At the time, Mrs. Razvi’s mother was a Catholic-school teacher. However, her family was supportive and accepting. As far as they were concerned, “I was still Alicia being Alicia.” Mrs. Razvi gave herself six months to learn how to pray and fast before taking Shahada, her proclamation of faith in Islam. “It’s you standing before witnesses saying, ‘I believe there is no God but Allah and Mohammed is the last messenger.’” At that point, she says, “I had left my previous lifestyle behind.”

However, there were challenges ahead. Mrs. Razvi did not plan on becoming a farmer when she graduated from college. Her passion, she says, was elementary education, and she worked as a second-grade teacher before quitting to raise her children. In 2012, when the Razvis had been married nine years and the youngest of their three children was still a baby, Shabbar Razvi was diagnosed with acute myeloid leukemia.

Mr. Razvi spent six weeks at the Marshfield Clinic to prepare for the stem-cell transplant. “People helped me care for my kids and I cared for him each day in the hospital.” his brother in Chicago was a match, so they moved there and stayed with their in-laws for the next five months, while Mr. Razvi received the transplant and recovered, a recovery that included 100 days of isolation.

When the family moved back Stevens Point to restart their lives, “He [Shabbar] was great. I was kind of a mess. . . Anytime he got sick, I freaked out.” And, she says, “Food just became really important to us.

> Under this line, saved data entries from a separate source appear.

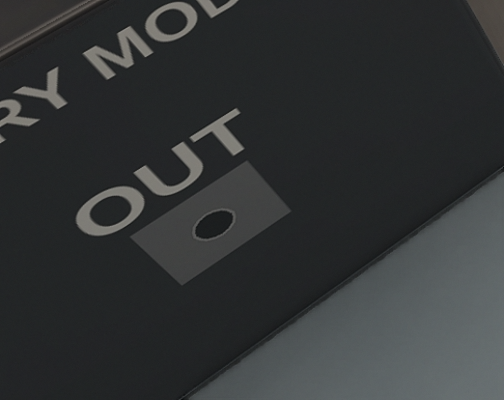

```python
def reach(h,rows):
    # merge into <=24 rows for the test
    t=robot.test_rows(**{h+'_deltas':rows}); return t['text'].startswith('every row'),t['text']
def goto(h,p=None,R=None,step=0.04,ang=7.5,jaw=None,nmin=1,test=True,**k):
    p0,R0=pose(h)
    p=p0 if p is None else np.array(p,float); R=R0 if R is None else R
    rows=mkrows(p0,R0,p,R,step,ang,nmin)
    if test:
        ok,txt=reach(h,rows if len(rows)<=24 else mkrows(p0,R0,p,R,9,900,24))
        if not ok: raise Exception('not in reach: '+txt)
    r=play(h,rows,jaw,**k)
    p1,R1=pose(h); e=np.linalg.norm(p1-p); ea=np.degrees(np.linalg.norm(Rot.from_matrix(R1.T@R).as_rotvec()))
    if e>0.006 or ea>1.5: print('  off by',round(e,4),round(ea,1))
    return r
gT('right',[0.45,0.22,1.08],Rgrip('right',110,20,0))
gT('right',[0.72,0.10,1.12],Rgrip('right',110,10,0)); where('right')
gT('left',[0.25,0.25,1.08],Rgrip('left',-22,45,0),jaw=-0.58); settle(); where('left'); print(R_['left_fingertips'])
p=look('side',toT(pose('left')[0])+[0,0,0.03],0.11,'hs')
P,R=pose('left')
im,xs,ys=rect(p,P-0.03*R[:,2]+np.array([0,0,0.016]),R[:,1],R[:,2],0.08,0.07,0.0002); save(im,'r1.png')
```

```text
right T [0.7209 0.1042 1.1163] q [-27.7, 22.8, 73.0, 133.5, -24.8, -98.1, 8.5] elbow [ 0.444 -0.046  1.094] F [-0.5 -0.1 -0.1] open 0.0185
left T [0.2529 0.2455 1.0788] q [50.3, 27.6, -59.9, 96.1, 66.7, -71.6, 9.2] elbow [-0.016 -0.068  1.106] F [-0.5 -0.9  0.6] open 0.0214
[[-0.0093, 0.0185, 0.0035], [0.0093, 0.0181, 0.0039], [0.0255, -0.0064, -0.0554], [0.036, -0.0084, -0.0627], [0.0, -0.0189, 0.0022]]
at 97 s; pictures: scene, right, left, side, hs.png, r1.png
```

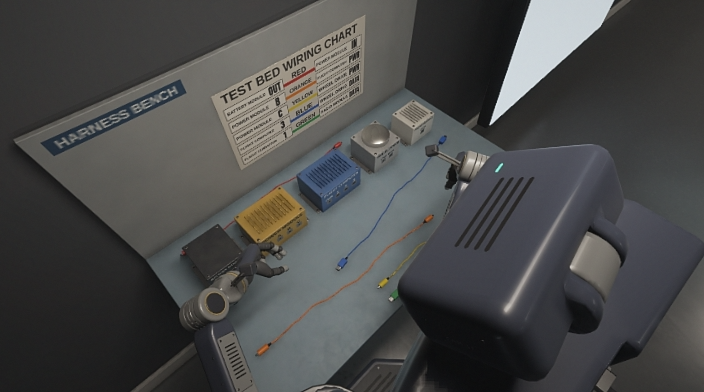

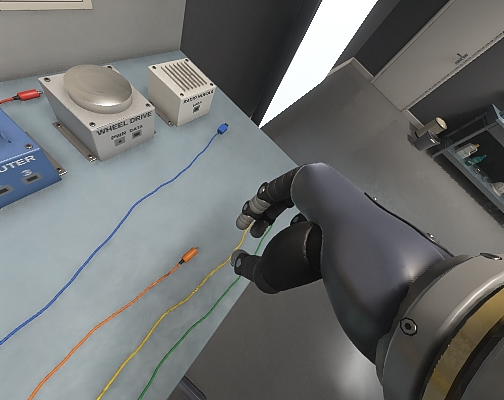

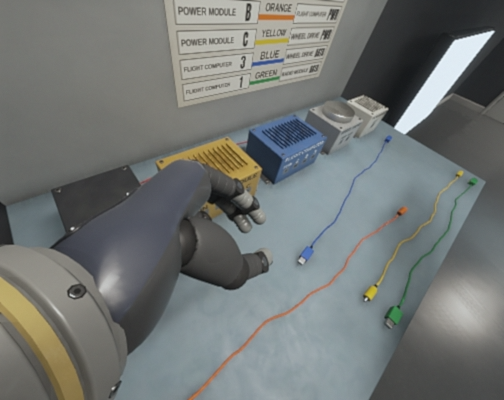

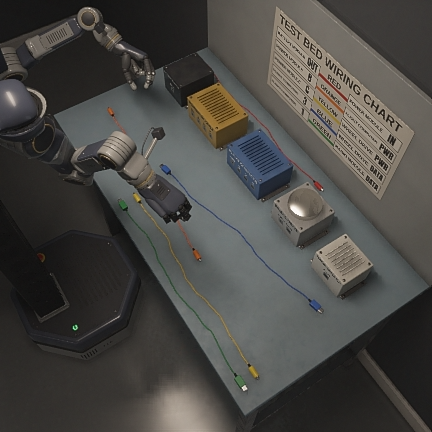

Shabbar had so much chemo and radiation to kill that cancer to prepare for the transplant, we just needed to ensure that everything he put in his body was clean.”

The couple bought a two-acre, agriculturally zoned lot on the outskirts of Stevens Point, and Alicia began homeschooling her children “so we could contain the germs” that her husband was exposed to. Alicia became a master gardener and joined the local chapter of the National Farmer’s Union. She currently serves as president of the Wood-Portage-Waupaca chapter, having been elected to three consecutive terms.

Mrs. Razvi’s faith has sustained her through it all, particularly the words bismillah hir rahman nir Raheem. “In our family, we say this before we start the car in the morning,” she says. “We say this before we plant our seeds, before we do something that we’re a little worried about.” For her it means that, “the thing we are about to do is for God, that God is most beneficent.”

And the farm’s name? “When we moved to this property, deep in the adventure days of finding out the hidden treasures, wooly thyme was growing wild [here]. If you tread on [wooly thyme], it will grow back. I love the idea of resiliency, that if you are knocked down you bounce forward.”